We've been planning on child #2 for quite some time now. So let me update you! We began our journey to a second child last May with a plan to adopt a child from Ethiopia. We pursued Ethiopia for months before the reality of the financial commitment set in. We are financially unprepared to take on a commitment of that magnitude and though our desire is to eventually add an African child to our family, it looks like our next addition will come from right here in our own County. The paperwork I've been talking about will be turned into Contra Costa Children and Family services homefinding unit.

This has been a very different adoption journey than I had with Addy. In fact, it's kind of the opposite! My emotions were so raw with Addy. It was torture to watch people get pregnant and my desire for a child was all consuming! So here I am waiting for #2 and I feel nothing! I can't decide if it's a defense mechanism or if I've just learned that it is better to just trust God's plan for my family. I'd like to think that it's the second, but it's probably a combination. I have learned so much about trusting God's plan for my life. There was a time when I felt the need to control my future. When I thought that trusting God to provide my family meant that I would be waiting forever. I wish I could say that I had this area of my life under control BEFORE He provided for me, but the reality is that it was THROUGH His provision in my life that I truly learned that I can trust Him with my most intimate desires and that His plan is so much more than I could have even imagined or asked for. So, while sometimes the motives of my heart are a mystery to me, my prayer is that the reason I'm at peace and not anxiously trying to control the steps of my life is because I've learned that resting in God's will for my life and having faith that He is my provider and desires my best is the reason I'm not freaking out right now. I have so much hope for my future! I'm confident that God has an amazing future planned for my family and that His plan includes a full quiver of children!

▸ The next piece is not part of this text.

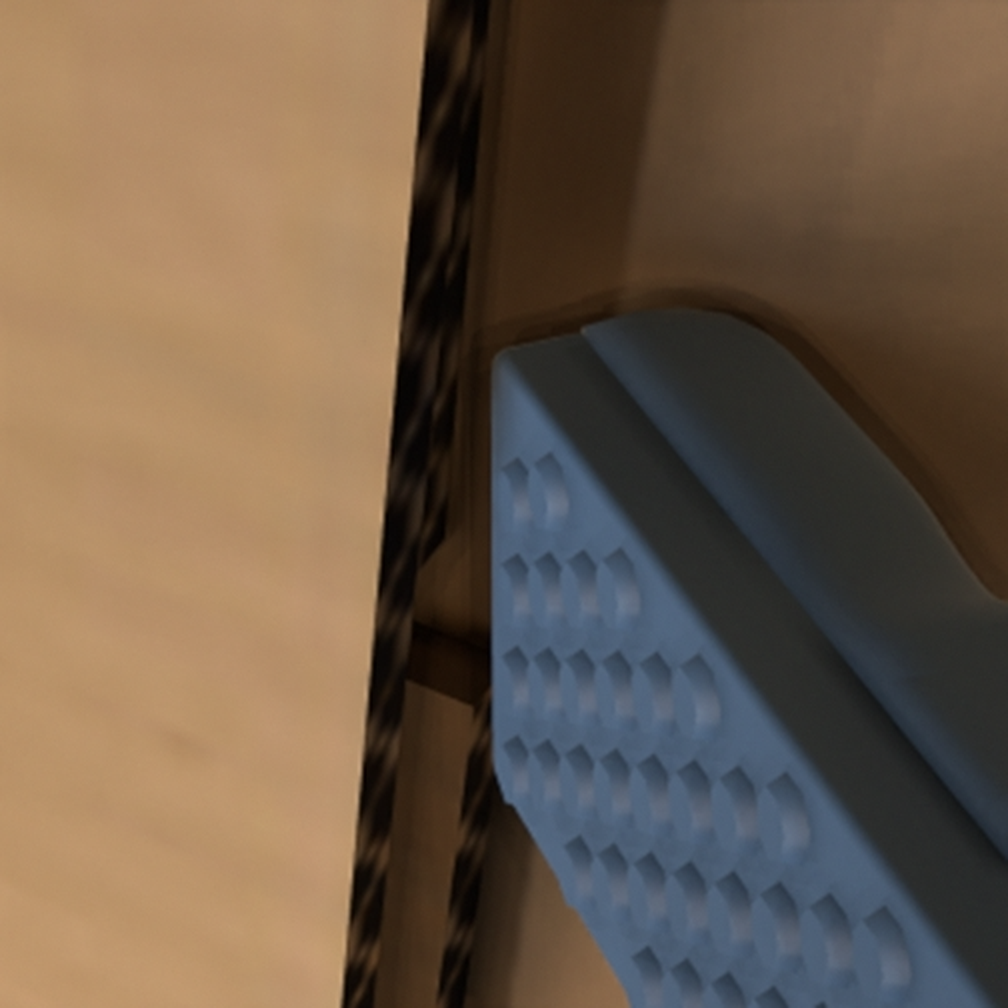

Thanks for listening to my ramblings. I've been very emotionally detached and even just writing this post is making it feel just a little... more... real. I hope that if you're struggling with infertility that you feel free to approach me about it. I know the journey well and even though I am perfectly happy and content in my life, I know it will be a life-long journey of trusting God in this area. I don't understand His thinking, but I don't need to to know that He created me uniquely so that His plan could be accomplished through me.